A startup in Moscow has won a tech prize awarded by the U.S. intelligence community for its facial-recognition app, despite growing concerns in America about Russian cyberattacks.
Russian intelligence services are suspected of hacking the U.S. Democratic National Committee ahead of U.S. presidential elections in 2016, which saw Donald Trump elected to the White House.
Meanwhile, former employees of the Kremlin’s so-called “troll factory” have this year revealed they were instructed to stoke online racial and ideological tensions in the U.S. ahead of the elections.
NTechLab says its FindFace app, which allows users to identify strangers through their smartphone, has the industry’s “highest-rated accuracy." Critics say that FindFace undermines online privacy.
The mobile app is only a portion of NTechLab’s facial-recognition technology. Moscow uses NTechLab’s system to identify criminal suspects across a network of 160,000 surveillance cameras, using a police database of mugshots to cross-reference captured images.
The Russian startup was awarded $25,000 months after an office within the U.S. intelligence community and a government technology institute announced the prize challenge to improve the recognition of faces on captured photos.

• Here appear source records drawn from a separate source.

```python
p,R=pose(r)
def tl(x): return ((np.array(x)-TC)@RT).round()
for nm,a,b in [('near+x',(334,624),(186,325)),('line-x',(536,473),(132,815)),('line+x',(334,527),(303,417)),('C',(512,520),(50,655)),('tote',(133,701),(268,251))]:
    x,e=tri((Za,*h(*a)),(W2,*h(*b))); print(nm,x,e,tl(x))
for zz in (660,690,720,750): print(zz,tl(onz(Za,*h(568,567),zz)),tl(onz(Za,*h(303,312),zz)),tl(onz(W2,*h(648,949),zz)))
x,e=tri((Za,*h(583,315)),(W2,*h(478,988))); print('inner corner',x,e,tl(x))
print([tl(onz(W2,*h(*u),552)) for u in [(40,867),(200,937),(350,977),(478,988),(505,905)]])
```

NTechLab was recognized as the best in “identification speed” and “verification accuracy," the U.S. government’s tech news website Nextgov.com reported on Tuesday.
The prize was announced at a time of deep suspicions that Russian-backed hackers may have breached U.S. systems to help sway the 2016 presidential election in favor of Donald Trump.
The Nextgov.com website underscores that the cash prize doesn’t indicate that the Russian firm has entered into a formal relationship with the U.S. government. It cites NTechLab CEO Mikhail Ivanov expressing hope that his firm could penetrate the U.S. market.
Around the time the prize was announced in May, a venture fund supported by billionaire Roman Abramovich invested $1.5 million into NTechLab.